Моя поездка в Манчжурию и в особенности посещение Владивостока и Хабаровска имела, всего через полгода, оригинальный эпилог.

Весь обратный мой путь от станции Манчжурия и до Москвы я посвятил составлению подробного отчета о всем, что я видел, что слышал и к каким результатам я пришел. Я диктовал отчет Е. Д. Львову, он быстро переписывал его, передавал написанное мне и, по исправлении, части отчета тут же перепечатывались на пишущей машинке.

К возвращению моему в Петербург весь отчет был совершенно готов и осталось только напечатать его как для представления его Государю, так и для испрошения Его разрешения передать его всем Министрам за исключением части, касающейся обзора мною Владивостока, которую я предполагал представить только Государю, Председателю Совета Министров Столыпину и Военному Министру.

Отчет Государю я представил при первом моем докладе, еще в половине ноября. После самого подробного расспроса обо всем, что я видел и, в ocoбенности, об обстоятельствах убийства Князя Ито, Государь оказал мне, что Он получил от Извольского первое извещение об убийстве в поезде, при проезде но южной Германии, и был чрезвычайно встревожен этим событием, невольно припоминая все зловещие телеграммы, которыми так недавно засыпал Его Генерал Унтербергер. Его успокаивала только уверенность в том, что мною будет сделано все, чтобы отвести нашу ответственность в этом событии и смягчить его последствия, конечно крайне обидные для Японии.

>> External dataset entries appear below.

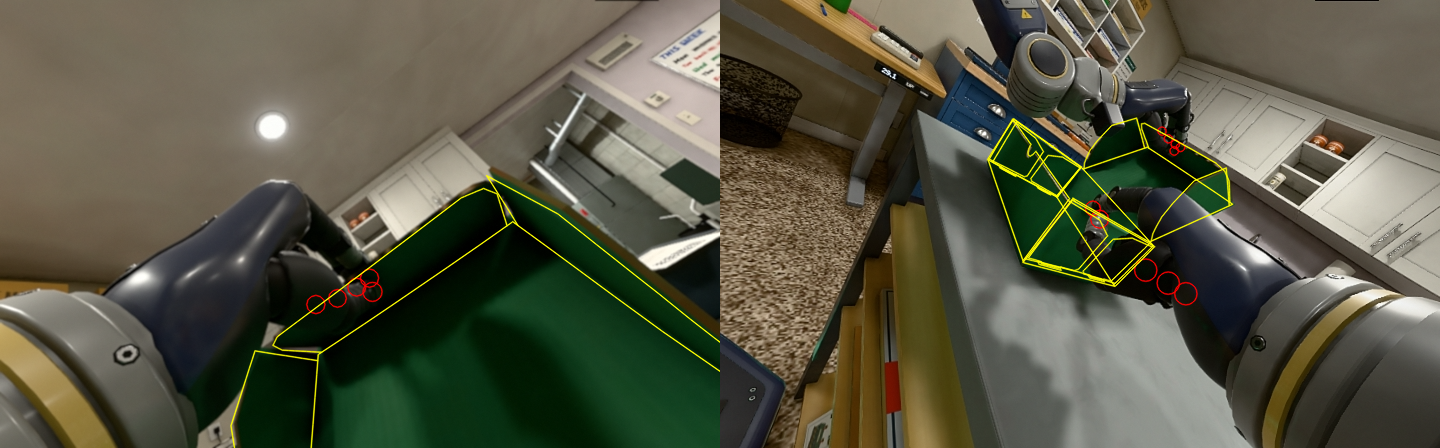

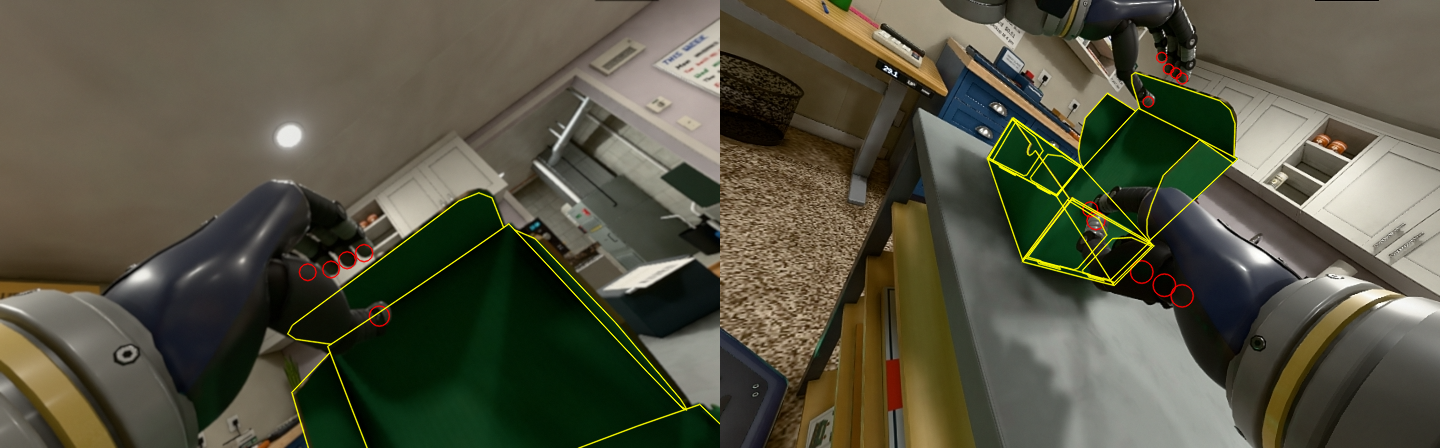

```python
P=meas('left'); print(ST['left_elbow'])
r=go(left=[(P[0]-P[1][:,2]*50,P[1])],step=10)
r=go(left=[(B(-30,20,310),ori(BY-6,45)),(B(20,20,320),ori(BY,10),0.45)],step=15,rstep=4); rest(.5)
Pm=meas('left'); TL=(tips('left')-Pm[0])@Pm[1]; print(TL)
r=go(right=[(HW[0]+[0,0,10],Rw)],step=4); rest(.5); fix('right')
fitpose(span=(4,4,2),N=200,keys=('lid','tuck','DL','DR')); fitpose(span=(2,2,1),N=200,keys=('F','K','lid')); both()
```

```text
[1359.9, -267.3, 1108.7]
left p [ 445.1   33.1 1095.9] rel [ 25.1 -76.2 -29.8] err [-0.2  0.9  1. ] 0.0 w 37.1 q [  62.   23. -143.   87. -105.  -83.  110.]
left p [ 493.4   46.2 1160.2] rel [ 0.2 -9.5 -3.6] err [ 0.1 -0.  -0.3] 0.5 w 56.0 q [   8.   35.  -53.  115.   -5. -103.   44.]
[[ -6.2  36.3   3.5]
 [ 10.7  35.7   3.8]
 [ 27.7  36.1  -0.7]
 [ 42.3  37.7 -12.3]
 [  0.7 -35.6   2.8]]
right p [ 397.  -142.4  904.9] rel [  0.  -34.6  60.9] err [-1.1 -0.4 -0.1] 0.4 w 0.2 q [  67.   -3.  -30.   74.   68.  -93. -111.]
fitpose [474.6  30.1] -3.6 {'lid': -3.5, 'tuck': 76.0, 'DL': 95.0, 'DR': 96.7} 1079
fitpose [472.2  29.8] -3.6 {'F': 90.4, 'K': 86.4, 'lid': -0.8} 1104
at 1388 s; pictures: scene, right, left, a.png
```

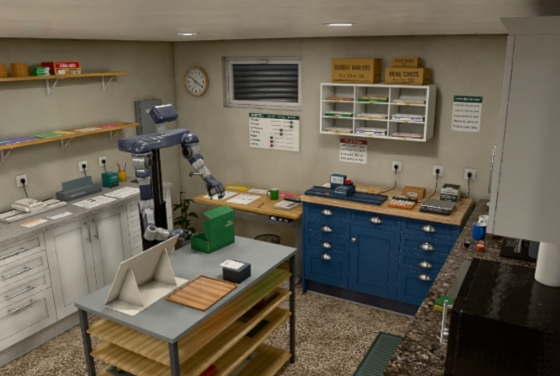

Он горячо благодарил меня за принятия меры и за выяснение всей обстановки через представителей японской печати, и Он с особенною радостью получил уже после, через Извольского, ряд подтверждений, что в японском правительстве, как и в общественном мнении не осталось и следа какого-либо неудовольствия на нас. Японский посол барон Мотоно был у него даже в особой аудиенции, для того, чтобы выразить признательность его «правительства за все мои действия и заверить нас в том, что на нашей администрации не лежит ни малейшей ответственности за то, что произошло.

По отношению же к представленному мною отчету, Государь вернул мне этот отчет с целым рядом самых лестных для меня отметок, а на отчете по Владивостоку написал, что Он преподаст свои указания Военному Министру, сердечно благодарит меня за всестороннее освещение истинного положения вещей и уверен в том, что не услышит более несправедливых обвинений Министра Финансов в не ассигновании долгосрочных кредитов, когда и отпущенные остаются годами без употребления».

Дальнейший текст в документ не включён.